Wednesday, July 21, 2010

miranda lambert and the israelites

her new single has slipped all the way down to #6 on the country music charts. i guess she held steady at #1 for a few weeks there. and i can see why. it's a catchy, sweet song. and it pulls on those old heartstrings. what more could you ask for? i hear it in the car and start humming it while doing the dishes or washing judah's hair. but i resisted it for awhile. you know why? because it doesn't apply to me. oh, it's as american as songs can get, but it's not for me. we (americans, that is) like nostalgia. we like the heartland. we like going home (although it's been rumored that's not possible).

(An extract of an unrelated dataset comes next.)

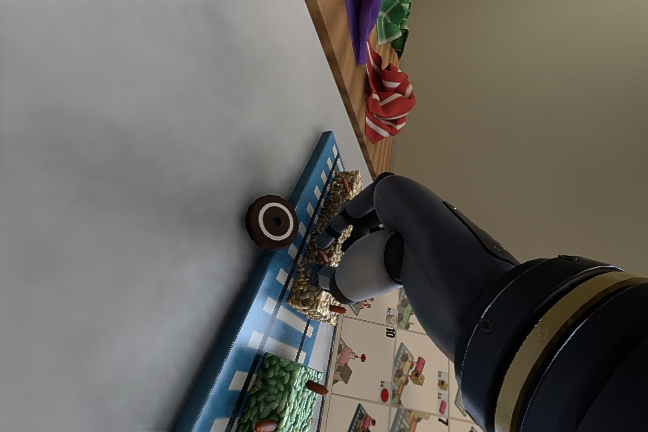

and july? well, that's like america's Christmas, you know? we break out flags, eat fried chicken and apple pie, and start talking baseball. and it's funny to me. because if those things were really that important, that integral, they wouldn't only happen in july. we'd hoist old glory every day of the year, if we truly loved her. we'd make time to eat dinners around a dining room (kitchen?) table, if it were truly important. right?

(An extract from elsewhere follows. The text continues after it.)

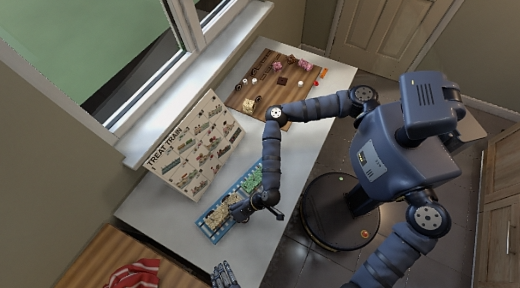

but like i said, that doesn't apply to me. and i'll tell you why. first of all it doesn't apply because my "home" is not a house. oh sure, i remember once going back to our childhood home and listening to the cupboards creak open and enjoying that sound. i enjoyed checking out our old tree house and reminiscing about all the sleepovers we had up there. that was a good time. but it didn't define me. and i certainly didn't need to go back and "touch" that place in order to "find myself." because that house (mobile home) isn't who i am. my family is who i am. and my Jesus.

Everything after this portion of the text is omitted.